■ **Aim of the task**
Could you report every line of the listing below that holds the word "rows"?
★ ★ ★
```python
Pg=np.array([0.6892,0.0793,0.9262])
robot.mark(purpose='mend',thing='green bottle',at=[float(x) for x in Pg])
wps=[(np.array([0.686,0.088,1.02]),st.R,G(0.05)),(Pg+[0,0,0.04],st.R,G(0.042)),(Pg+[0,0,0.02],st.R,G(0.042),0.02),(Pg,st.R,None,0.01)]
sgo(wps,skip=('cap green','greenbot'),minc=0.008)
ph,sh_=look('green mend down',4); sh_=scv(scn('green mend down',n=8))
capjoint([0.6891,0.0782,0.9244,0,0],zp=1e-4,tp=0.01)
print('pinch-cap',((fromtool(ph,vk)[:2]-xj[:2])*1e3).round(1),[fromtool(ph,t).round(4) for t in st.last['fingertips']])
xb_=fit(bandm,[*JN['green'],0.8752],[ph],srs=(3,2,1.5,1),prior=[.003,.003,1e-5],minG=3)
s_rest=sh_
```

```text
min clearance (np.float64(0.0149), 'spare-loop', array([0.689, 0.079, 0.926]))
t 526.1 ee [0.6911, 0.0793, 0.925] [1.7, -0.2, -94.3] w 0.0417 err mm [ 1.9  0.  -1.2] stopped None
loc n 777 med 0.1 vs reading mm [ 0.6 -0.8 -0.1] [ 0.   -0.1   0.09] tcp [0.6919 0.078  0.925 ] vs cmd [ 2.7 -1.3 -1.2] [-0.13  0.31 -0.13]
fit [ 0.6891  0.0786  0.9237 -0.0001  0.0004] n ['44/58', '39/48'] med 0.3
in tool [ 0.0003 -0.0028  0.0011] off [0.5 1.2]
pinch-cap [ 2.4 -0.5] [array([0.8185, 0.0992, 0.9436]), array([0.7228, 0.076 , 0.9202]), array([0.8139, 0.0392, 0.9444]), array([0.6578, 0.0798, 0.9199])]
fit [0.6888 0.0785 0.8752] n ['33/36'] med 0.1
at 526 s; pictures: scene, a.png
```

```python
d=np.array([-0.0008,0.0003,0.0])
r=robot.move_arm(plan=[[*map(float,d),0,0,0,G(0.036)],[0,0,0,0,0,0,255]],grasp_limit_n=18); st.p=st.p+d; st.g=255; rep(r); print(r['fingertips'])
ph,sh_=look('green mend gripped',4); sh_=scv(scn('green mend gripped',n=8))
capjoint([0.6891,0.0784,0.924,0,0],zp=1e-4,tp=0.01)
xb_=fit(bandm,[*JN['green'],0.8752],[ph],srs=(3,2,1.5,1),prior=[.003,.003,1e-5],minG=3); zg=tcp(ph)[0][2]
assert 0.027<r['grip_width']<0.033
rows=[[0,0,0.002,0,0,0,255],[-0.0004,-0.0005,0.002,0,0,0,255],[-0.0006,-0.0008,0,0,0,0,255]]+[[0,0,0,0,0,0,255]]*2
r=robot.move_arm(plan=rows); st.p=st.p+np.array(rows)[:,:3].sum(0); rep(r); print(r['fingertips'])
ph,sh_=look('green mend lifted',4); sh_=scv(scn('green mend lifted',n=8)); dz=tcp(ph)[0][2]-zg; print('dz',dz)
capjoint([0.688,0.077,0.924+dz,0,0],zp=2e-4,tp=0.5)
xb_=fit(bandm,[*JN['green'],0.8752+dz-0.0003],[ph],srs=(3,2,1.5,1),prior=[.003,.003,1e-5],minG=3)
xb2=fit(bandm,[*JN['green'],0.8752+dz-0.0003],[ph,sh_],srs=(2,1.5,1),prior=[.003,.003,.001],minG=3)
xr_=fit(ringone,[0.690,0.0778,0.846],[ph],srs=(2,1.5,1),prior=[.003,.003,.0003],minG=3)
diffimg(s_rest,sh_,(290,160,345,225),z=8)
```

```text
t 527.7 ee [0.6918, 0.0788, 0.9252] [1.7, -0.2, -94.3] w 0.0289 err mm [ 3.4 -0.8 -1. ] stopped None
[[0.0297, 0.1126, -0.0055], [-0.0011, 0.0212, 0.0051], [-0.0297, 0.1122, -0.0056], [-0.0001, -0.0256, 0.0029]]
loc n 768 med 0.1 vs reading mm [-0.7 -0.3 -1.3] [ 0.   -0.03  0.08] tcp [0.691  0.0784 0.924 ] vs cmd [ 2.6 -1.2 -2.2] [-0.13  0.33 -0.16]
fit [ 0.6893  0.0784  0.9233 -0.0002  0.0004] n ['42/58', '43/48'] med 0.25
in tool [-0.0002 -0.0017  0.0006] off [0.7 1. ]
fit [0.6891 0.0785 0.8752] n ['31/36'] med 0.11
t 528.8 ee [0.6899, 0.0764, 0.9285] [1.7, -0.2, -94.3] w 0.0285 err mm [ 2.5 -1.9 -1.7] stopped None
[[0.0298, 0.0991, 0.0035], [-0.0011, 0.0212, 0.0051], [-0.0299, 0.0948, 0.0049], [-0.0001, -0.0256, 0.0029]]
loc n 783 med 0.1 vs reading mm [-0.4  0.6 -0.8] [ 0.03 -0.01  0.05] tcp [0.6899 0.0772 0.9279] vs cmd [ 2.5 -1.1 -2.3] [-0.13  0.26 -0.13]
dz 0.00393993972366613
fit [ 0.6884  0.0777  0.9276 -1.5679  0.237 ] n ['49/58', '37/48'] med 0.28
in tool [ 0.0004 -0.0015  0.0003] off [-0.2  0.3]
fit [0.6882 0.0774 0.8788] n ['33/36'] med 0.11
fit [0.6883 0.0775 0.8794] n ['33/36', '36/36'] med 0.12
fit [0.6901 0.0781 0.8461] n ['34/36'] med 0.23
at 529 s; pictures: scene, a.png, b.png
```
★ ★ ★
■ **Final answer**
rows=[[0,0,0.002,0,0,0,255],[-0.0004,-0.0005,0.002,0,0,0,255],[-0.0006,-0.0008,0,0,0,0,255]]+[[0,0,0,0,0,0,255]]*2
r=robot.move_arm(plan=rows); st.p=st.p+np.array(rows)[:,:3].sum(0); rep(r); print(r['fingertips'])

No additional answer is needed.